Cannoli di Frolla con Crema


Vi ricordate la frolla che tanto mi fece disperare?

Molti di voi nei commenti hanno detto che l'avrebbero copiata.

Efffettivamente è una frolla particolare, diversa.

L'ho voluta rifare, cambiandone però la destinazione: non più crostata, ma semplici cannoli.
Alla Crema

(Fai click sulla foto per ingrandirla)
Vi dico subito che è venuto un dolce semplice, ma che sa di antico.

Sapete quando la nonna vi preparava "qualcosa di buono"?
O la zia vi faceva "quella cosa che ti piace tanto"?
O chiedevate alla mamma: "mi fai la cosa buona"?


Chissà perché a certe cose non si è mai dato un nome proprio, però quando le volevi ti capivano subito al volo!

E la cucina si riempiva di odori, e noi di gioia.

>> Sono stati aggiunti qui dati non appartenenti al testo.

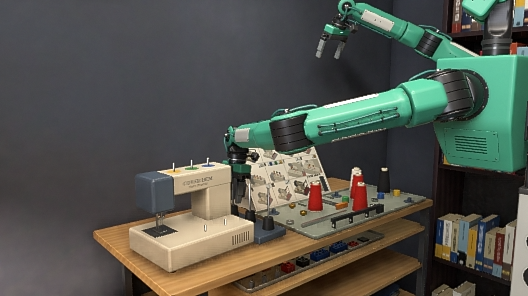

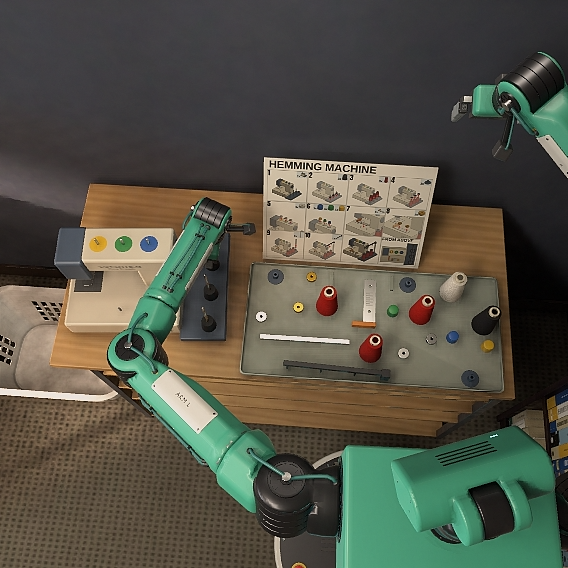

Giravamo impazienti attorno al tavolo, incuranti delle raccomandazioni: "Attento, che ti sporchi tutto!" oppure "Guarda che ti riempi tutto di farina!"

"Nonna quando è pronto?"
"Zia me ne posso mangiare una?"
"Mamma, mica dovrò aspettare domenica????"

E questi cannoli sanno di antico, perché sono pieni di ricordi e, soprattutto, sono semplici.
Una frolla
Una crema

La frolla:

200 g farina
65 g zucchero
45 g burro fuso
2 tuorli
1 albume
1 cucchiaino di lievito per torte salate
Sale
Zeste di limone


La Crema:

400 g. Latte
100 g. Panna
150 g. Tuorli (circa 6)
150 g. zucchero semolato
18 g. amido di mais
18 g. amido di riso
½  baccello vaniglia
Scorza di limone

Stendete la frolla e arrotolatela intorno alle "cannule"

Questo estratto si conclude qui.